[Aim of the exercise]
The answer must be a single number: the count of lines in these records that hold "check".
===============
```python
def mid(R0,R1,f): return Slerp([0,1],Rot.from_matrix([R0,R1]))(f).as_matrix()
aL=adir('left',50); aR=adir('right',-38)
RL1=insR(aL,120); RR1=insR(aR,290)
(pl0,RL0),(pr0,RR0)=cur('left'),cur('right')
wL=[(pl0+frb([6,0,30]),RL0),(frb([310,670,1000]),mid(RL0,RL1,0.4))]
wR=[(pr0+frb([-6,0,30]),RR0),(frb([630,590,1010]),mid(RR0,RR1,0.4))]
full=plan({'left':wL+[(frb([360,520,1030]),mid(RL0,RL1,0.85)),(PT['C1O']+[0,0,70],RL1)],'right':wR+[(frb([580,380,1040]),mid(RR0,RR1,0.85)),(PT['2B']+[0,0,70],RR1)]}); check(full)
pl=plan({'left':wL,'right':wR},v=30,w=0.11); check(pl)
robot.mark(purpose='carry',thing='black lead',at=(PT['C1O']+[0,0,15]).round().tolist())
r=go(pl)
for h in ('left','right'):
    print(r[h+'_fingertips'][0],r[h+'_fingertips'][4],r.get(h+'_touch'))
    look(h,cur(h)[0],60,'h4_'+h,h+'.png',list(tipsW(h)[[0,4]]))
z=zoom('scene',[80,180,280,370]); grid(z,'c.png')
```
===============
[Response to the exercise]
2